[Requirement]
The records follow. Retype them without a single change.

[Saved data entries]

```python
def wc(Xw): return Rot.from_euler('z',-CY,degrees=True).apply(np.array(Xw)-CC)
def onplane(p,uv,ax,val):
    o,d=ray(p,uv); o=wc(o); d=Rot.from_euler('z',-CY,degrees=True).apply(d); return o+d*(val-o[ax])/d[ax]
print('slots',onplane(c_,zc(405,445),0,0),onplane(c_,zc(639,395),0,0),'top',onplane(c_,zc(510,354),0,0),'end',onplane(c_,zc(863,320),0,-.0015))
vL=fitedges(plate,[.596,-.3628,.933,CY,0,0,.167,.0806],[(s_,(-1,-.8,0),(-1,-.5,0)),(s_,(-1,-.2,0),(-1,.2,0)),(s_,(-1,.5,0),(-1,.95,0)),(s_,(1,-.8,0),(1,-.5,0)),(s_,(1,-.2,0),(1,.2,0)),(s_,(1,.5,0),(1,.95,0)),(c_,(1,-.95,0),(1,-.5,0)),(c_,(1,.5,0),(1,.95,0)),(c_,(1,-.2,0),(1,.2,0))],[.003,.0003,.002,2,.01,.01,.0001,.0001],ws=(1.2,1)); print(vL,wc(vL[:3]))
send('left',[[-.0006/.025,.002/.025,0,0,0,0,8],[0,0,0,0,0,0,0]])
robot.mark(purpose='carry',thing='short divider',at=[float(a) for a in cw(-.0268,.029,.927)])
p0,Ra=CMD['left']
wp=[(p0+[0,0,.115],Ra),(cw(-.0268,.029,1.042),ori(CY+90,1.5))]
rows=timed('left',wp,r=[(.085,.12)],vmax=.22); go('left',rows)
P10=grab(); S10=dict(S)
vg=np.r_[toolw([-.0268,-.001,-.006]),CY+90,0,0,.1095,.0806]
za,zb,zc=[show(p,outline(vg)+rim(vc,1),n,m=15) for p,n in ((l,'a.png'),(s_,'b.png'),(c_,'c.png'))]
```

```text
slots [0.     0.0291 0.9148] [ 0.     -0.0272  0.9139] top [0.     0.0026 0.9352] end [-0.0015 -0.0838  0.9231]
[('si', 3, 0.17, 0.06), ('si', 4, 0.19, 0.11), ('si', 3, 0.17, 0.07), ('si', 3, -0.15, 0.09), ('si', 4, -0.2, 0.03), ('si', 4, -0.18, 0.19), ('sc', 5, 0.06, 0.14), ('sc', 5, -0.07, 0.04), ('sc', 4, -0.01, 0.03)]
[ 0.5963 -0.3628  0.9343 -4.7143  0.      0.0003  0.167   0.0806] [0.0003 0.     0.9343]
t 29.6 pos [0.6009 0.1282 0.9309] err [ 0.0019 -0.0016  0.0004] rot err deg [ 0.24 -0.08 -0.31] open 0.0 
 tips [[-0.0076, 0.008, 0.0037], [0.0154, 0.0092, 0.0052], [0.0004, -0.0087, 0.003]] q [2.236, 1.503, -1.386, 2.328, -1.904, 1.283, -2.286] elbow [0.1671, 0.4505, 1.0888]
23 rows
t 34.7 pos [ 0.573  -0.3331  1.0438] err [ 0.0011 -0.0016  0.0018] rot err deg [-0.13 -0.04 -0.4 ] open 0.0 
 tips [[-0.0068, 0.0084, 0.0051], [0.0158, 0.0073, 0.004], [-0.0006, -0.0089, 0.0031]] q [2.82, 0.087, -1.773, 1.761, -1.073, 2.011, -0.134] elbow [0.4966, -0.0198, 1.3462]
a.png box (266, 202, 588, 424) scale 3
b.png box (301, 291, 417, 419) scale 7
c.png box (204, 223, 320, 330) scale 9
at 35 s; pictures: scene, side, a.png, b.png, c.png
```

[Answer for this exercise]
```python
def wc(Xw): return Rot.from_euler('z',-CY,degrees=True).apply(np.array(Xw)-CC)
def onplane(p,uv,ax,val):
    o,d=ray(p,uv); o=wc(o); d=Rot.from_euler('z',-CY,degrees=True).apply(d); return o+d*(val-o[ax])/d[ax]
print('slots',onplane(c_,zc(405,445),0,0),onplane(c_,zc(639,395),0,0),'top',onplane(c_,zc(510,354),0,0),'end',onplane(c_,zc(863,320),0,-.0015))
vL=fitedges(plate,[.596,-.3628,.933,CY,0,0,.167,.0806],[(s_,(-1,-.8,0),(-1,-.5,0)),(s_,(-1,-.2,0),(-1,.2,0)),(s_,(-1,.5,0),(-1,.95,0)),(s_,(1,-.8,0),(1,-.5,0)),(s_,(1,-.2,0),(1,.2,0)),(s_,(1,.5,0),(1,.95,0)),(c_,(1,-.95,0),(1,-.5,0)),(c_,(1,.5,0),(1,.95,0)),(c_,(1,-.2,0),(1,.2,0))],[.003,.0003,.002,2,.01,.01,.0001,.0001],ws=(1.2,1)); print(vL,wc(vL[:3]))
send('left',[[-.0006/.025,.002/.025,0,0,0,0,8],[0,0,0,0,0,0,0]])
robot.mark(purpose='carry',thing='short divider',at=[float(a) for a in cw(-.0268,.029,.927)])
p0,Ra=CMD['left']
wp=[(p0+[0,0,.115],Ra),(cw(-.0268,.029,1.042),ori(CY+90,1.5))]
rows=timed('left',wp,r=[(.085,.12)],vmax=.22); go('left',rows)
P10=grab(); S10=dict(S)
vg=np.r_[toolw([-.0268,-.001,-.006]),CY+90,0,0,.1095,.0806]
za,zb,zc=[show(p,outline(vg)+rim(vc,1),n,m=15) for p,n in ((l,'a.png'),(s_,'b.png'),(c_,'c.png'))]
```

```text
slots [0.     0.0291 0.9148] [ 0.     -0.0272  0.9139] top [0.     0.0026 0.9352] end [-0.0015 -0.0838  0.9231]
[('si', 3, 0.17, 0.06), ('si', 4, 0.19, 0.11), ('si', 3, 0.17, 0.07), ('si', 3, -0.15, 0.09), ('si', 4, -0.2, 0.03), ('si', 4, -0.18, 0.19), ('sc', 5, 0.06, 0.14), ('sc', 5, -0.07, 0.04), ('sc', 4, -0.01, 0.03)]
[ 0.5963 -0.3628  0.9343 -4.7143  0.      0.0003  0.167   0.0806] [0.0003 0.     0.9343]
t 29.6 pos [0.6009 0.1282 0.9309] err [ 0.0019 -0.0016  0.0004] rot err deg [ 0.24 -0.08 -0.31] open 0.0 
 tips [[-0.0076, 0.008, 0.0037], [0.0154, 0.0092, 0.0052], [0.0004, -0.0087, 0.003]] q [2.236, 1.503, -1.386, 2.328, -1.904, 1.283, -2.286] elbow [0.1671, 0.4505, 1.0888]
23 rows
t 34.7 pos [ 0.573  -0.3331  1.0438] err [ 0.0011 -0.0016  0.0018] rot err deg [-0.13 -0.04 -0.4 ] open 0.0 
 tips [[-0.0068, 0.0084, 0.0051], [0.0158, 0.0073, 0.004], [-0.0006, -0.0089, 0.0031]] q [2.82, 0.087, -1.773, 1.761, -1.073, 2.011, -0.134] elbow [0.4966, -0.0198, 1.3462]
a.png box (266, 202, 588, 424) scale 3
b.png box (301, 291, 417, 419) scale 7
c.png box (204, 223, 320, 330) scale 9
at 35 s; pictures: scene, side, a.png, b.png, c.png
```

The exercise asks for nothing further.